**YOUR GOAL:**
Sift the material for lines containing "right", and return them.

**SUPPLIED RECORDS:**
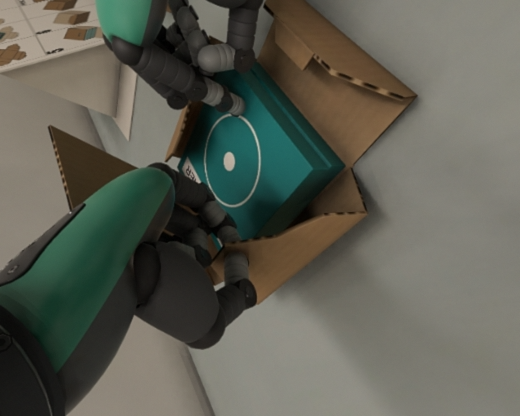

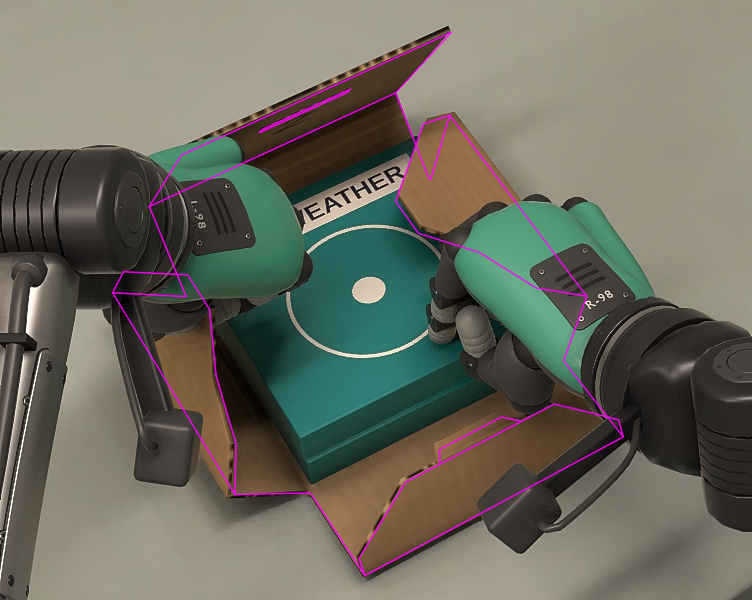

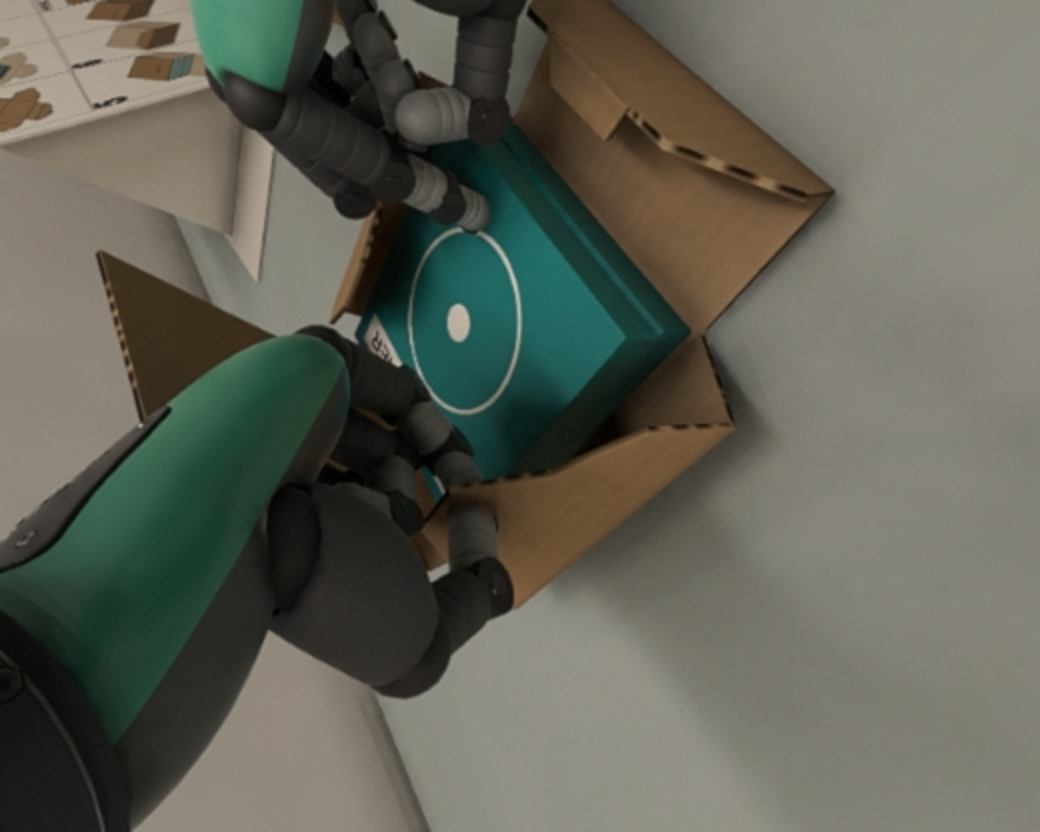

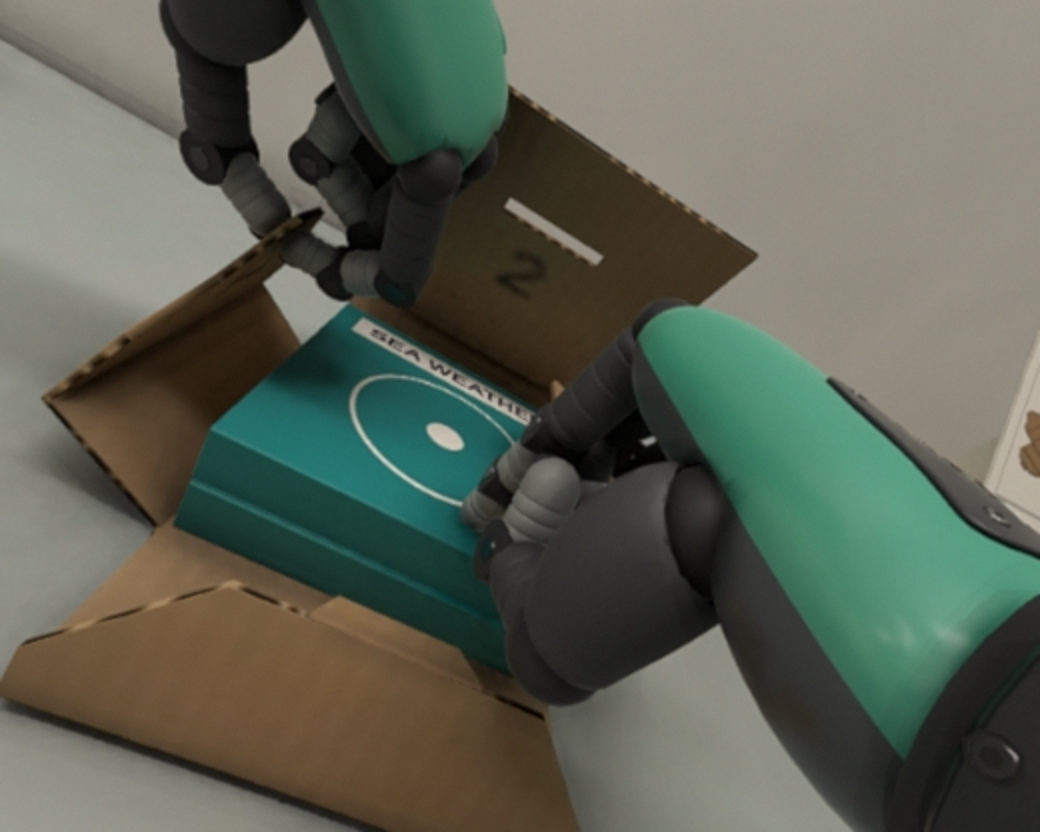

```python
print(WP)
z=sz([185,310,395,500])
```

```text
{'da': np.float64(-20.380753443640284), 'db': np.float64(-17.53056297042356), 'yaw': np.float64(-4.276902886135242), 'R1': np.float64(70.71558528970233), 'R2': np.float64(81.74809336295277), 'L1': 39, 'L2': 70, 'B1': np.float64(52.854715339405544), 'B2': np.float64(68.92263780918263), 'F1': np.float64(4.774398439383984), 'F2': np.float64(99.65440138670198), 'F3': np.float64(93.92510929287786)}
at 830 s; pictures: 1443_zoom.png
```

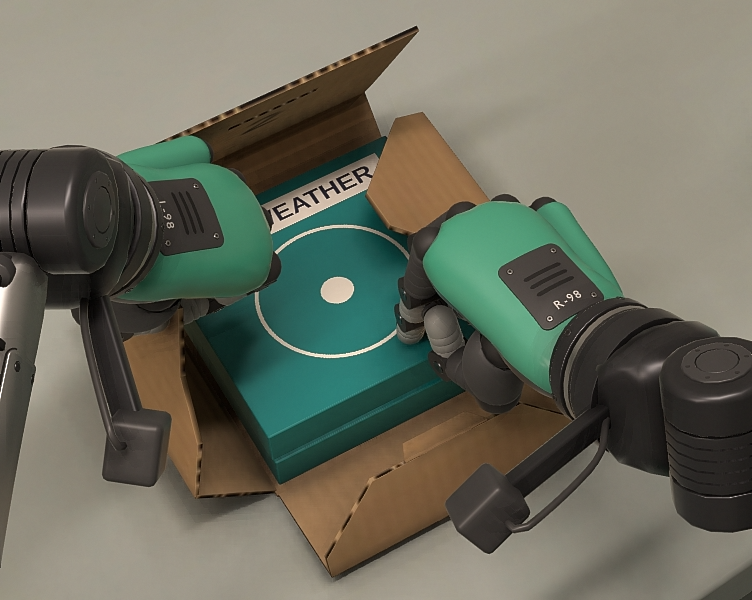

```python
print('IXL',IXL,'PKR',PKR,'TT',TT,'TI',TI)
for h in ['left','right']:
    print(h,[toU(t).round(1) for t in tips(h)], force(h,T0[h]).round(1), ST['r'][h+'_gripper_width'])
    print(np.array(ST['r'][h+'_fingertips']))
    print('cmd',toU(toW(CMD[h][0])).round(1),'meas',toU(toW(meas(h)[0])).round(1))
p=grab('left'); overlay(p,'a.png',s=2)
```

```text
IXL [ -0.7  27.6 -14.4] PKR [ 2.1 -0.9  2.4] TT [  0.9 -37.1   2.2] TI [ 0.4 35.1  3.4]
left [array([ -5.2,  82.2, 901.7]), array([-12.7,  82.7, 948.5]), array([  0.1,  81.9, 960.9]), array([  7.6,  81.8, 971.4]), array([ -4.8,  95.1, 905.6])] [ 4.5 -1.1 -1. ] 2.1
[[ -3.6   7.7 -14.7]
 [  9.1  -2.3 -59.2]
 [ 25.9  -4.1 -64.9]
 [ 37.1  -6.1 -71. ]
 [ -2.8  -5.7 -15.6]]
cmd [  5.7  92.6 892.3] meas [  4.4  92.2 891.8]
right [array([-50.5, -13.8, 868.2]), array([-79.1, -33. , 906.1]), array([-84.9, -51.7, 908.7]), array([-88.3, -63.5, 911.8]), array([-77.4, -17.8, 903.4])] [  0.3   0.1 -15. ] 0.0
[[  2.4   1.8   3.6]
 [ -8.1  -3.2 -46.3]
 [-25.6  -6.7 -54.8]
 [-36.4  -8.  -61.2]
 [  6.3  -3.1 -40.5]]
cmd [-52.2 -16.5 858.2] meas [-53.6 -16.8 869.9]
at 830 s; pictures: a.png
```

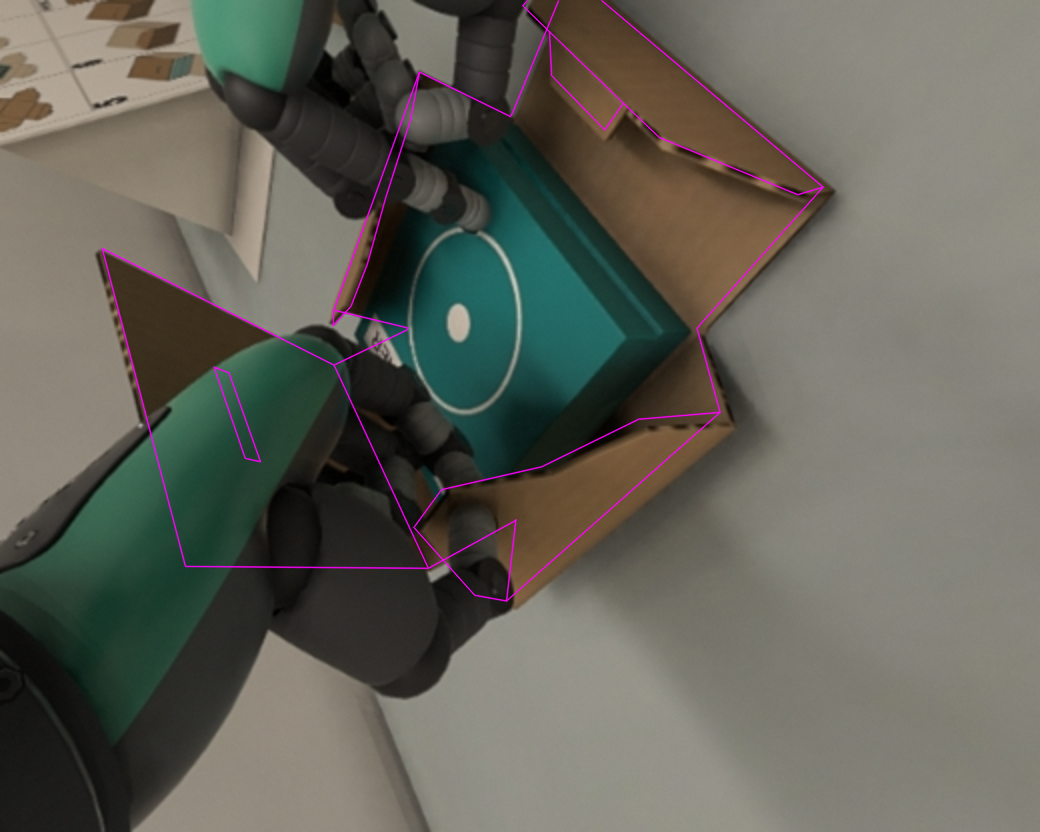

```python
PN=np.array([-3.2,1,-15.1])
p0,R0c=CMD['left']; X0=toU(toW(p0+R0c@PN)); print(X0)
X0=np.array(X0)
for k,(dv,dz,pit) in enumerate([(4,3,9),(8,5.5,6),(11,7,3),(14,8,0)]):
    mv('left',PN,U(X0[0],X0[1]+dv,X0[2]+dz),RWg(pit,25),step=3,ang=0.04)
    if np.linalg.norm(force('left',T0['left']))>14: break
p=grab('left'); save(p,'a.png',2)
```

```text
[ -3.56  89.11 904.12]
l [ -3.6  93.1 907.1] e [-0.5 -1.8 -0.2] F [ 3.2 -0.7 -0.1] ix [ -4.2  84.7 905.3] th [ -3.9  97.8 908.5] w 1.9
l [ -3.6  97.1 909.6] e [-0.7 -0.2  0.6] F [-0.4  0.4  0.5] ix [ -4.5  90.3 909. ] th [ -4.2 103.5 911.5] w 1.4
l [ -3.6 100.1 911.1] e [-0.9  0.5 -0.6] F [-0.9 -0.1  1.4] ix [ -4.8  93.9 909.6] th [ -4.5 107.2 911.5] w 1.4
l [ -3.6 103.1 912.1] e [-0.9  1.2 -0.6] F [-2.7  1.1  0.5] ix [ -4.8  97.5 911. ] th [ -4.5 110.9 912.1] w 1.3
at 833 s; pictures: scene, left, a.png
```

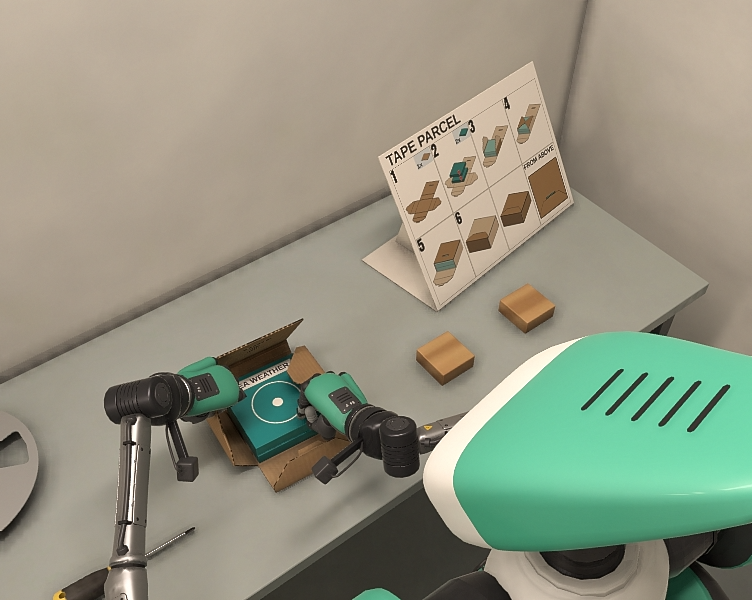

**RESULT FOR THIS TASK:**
for h in ['left','right']:
right [array([-50.5, -13.8, 868.2]), array([-79.1, -33. , 906.1]), array([-84.9, -51.7, 908.7]), array([-88.3, -63.5, 911.8]), array([-77.4, -17.8, 903.4])] [  0.3   0.1 -15. ] 0.0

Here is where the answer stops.